Pour rappel, en décembre dernier, la Commission des provisions nucléaires avait décidé de réévaluer les coûts prévisionnels et de revoir à la baisse le taux d'actualisation des provisions nucléaires. Par conséquent, Electrabel avait été contraint de verser 2,1 milliards d'euros supplémentaires afin de couvrir financièrement la mise à l'arrêt et le démantèlement des centrales à l'occasion de la sortie du nucléaire prévue à 2025. A compter de décembre 2019, le montant total provisionné par l'opérateur des centrales de Doel et Tihange s'élevait à 13,133 milliards d'euros.
L'étranger à la rescousse
Mais le nucléaire n'est pas le seul pôle d'activité d'Electrabel. Et si l'entreprise, premier producteur vert du pays, met un point d'honneur à pousser le développement de capacités de production renouvelables, elle perd, d'un autre côté, quelques parts de marchés dans l'achat et la vente d'électricité (-2%) et de gaz (-4%). Côté services, le pôle qui sera le plus impacté par la crise du Covid-19, Engie est resté leader en 2019. Mais le point le plus saillant est tout autre, étranger même.
Electrabel détient en effet l'essentiel des participations dans plusieurs filiales internationales du groupe Engie et celles-ci ont joué un rôle déterminant dans les résultats de l'année passée. Ici, il est question de 8 milliards d'euros rapatriés sous forme de dividendes vers Electrabel. La raison principale évoquée concerne International Power, la fille britannique d'Electrabel, qui, en prévision du Brexit, et après avoir cédé une partie de ses activités, a transféré sa trésorerie vers la maison mère.

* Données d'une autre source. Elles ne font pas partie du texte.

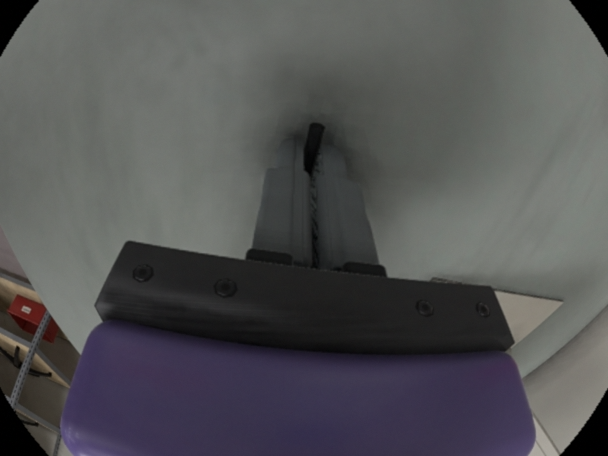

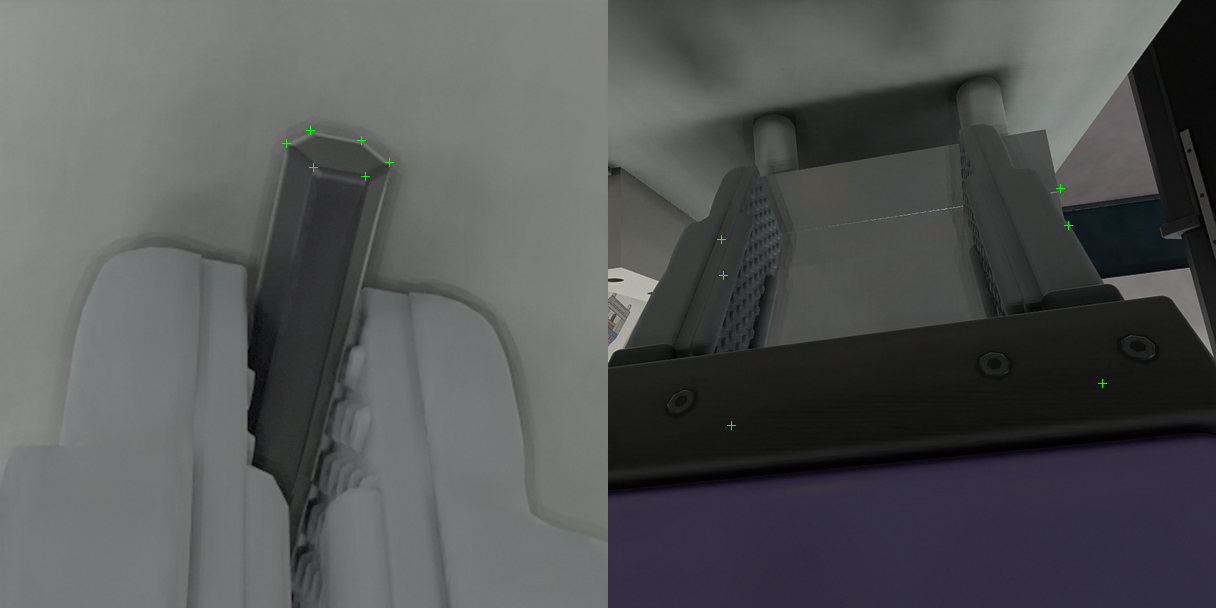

Au total, de ces 8 milliards rapatriés, il faut en retirer 5 (perte financière non-récurrente) à cause de la perte de valeur conséquente aux transferts de fonds depuis la filiale britannique. Il reste donc 3 milliards, qui auront permis à Electrabel d'absorber la mauvaise surprise des provisions nucléaires et de terminer l'année en positif.
Avenir incertain
Si l'on résume, les résultats 2019 d'Electrabel auront été marqués par deux exceptions et une préoccupante constante. La révision des provisions nucléaires, d'abord, et ses 2,1 milliards d'euros à décompter des résultats. Le sauvetage international ensuite et les 8 milliards de dividendes rapatriés permettant, cette fois, de contrebalancer le coup dur des provisions. Et la faible rentabilité du nucléaire enfin, et les questionnements soulevés alors que la Belgique prépare son avenir énergétique et que le mécanisme de soutien aux capacités de productions électriques (CRM) se fait attendre, de même que la décision sur la prolongation du nucléaire.